En 2023, les projets GMV en cours d’exécution ou clôturés financés par l’AFD dans les 11 pays ont permis à 1,5 million de personnes en situation de vulnérabilité d’être appuyées ; par ailleurs 906 000 exploitations agricoles familiales ont vu leurs performances économiques améliorées ou ont réuni les conditions pour y parvenir ; 8 millions d’hectares de terres ont bénéficié de programmes de gestion durable des ressources et/ou du foncier ; 607 600 exploitations agricoles familiales ont été accompagnées dans leur conversion vers des systèmes agroécologiques.
Comment l’AFD structure-t-elle son intervention pour maximiser l’impact des projets financés sur le terrain ?
L’AFD intervient à travers une approche concertée et partenariale pour identifier et préparer, avec ses partenaires, les projets financés en cherchant à maximiser l’impact sur le terrain au bénéfice des populations sahéliennes. Les projets financés soutiennent ainsi des ministères sectoriels (agriculture, élevage, environnement…) dans la mise en œuvre de leur politique et stratégie sectorielle convergente avec les ambitions de la GMV, mais également des collectivités territoriales, des organisations de la société civile, des organisations professionnelles agricoles et la recherche.
Au-delà des financements français, nous avons également cherché à mobiliser nos partenaires, comme l’Union européenne ou le Fonds international de développement agricole (Fida), pour financer ensemble des projets ambitieux.

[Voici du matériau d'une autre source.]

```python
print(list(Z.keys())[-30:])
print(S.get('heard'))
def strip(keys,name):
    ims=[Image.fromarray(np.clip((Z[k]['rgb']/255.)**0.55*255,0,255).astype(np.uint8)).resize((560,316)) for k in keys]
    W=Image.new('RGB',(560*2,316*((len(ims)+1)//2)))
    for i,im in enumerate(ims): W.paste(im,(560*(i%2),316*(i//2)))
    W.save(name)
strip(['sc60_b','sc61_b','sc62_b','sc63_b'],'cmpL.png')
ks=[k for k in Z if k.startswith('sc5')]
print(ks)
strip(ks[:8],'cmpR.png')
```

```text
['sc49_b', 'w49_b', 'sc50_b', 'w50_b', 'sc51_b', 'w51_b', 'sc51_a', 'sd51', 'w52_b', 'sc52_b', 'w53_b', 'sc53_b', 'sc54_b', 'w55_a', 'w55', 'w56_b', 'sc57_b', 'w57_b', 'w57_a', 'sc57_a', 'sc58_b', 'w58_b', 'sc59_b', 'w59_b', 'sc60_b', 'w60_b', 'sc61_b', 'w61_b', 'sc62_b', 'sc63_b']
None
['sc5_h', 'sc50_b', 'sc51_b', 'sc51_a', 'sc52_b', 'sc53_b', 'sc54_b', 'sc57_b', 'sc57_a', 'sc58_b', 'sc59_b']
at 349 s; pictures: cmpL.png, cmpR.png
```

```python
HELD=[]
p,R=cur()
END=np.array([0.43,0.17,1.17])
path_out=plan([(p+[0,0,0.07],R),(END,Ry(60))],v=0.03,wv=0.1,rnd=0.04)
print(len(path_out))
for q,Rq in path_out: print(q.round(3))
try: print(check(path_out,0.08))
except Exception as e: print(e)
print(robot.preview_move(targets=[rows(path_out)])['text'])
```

Infographie : Grande muraille verte au Sahel : tout comprendre à l'initiative
À ce titre, l’AFD a alloué un nouveau financement en prêt de 75 millions d'euros au bénéfice du Nigéria pour cofinancer, avec le Fida, un programme sur les filières agricoles dans le nord du pays. Ce projet d’un montant total de 145 millions d'euros a pour objectif d’améliorer la sécurité alimentaire et nutritionnelle et le revenu des ménages dans neuf États du nord du Nigéria grâce à un développement inclusif et durable des filières agricoles, vecteurs de la transformation rurale.
Pour atteindre les ambitions fixées d’ici 2030, il sera indispensable de décloisonner l’initiative de la GMV, de mobiliser l’ensemble des acteurs impliqués dans le développement des territoires ruraux sahéliens et de mettre les populations locales au cœur de la définition et de la mise en œuvre des stratégies de développement de ces territoires et de la gouvernance des terres et des ressources naturelles.
La Grande muraille verte pourrait-elle devenir une initiative continentale ? Quels seraient les freins, notamment financiers et institutionnels, mais aussi les opportunités stratégiques pour étendre ce modèle à d’autres régions vulnérables d’Afrique ?
Au-delà des 11 pays de la GMV, nous devons collectivement renforcer notre mobilisation pour soutenir, partout en Afrique, une transition et une intensification agroécologique permettant de répondre aux besoins alimentaires et nutritionnels des populations, y compris les plus vulnérables, de créer de l’emploi et de la valeur ajoutée sur les territoires ruraux, d’éviter la dégradation des terres et de préserver les écosystèmes. Des politiques publiques ambitieuses et des investissements publics conséquents, entre autres via les banques publiques agricoles, sont pour cela nécessaires.
Le groupe AFD est déjà mobilisé au-delà des pays de la GMV pour soutenir l’intégration des enjeux nature dans les filières productives et améliorer la gouvernance des terres et des ressources agro-sylvo-pastorales au bénéfice des économies locales et pour des territoires ruraux apaisés. C’est en ce sens que nous avons récemment apporté notre soutien à la déclaration de haut niveau Nouakchott+10 sur le développement des élevages et la sécurisation des systèmes pastoraux en Afrique de l’Ouest et au Sahel.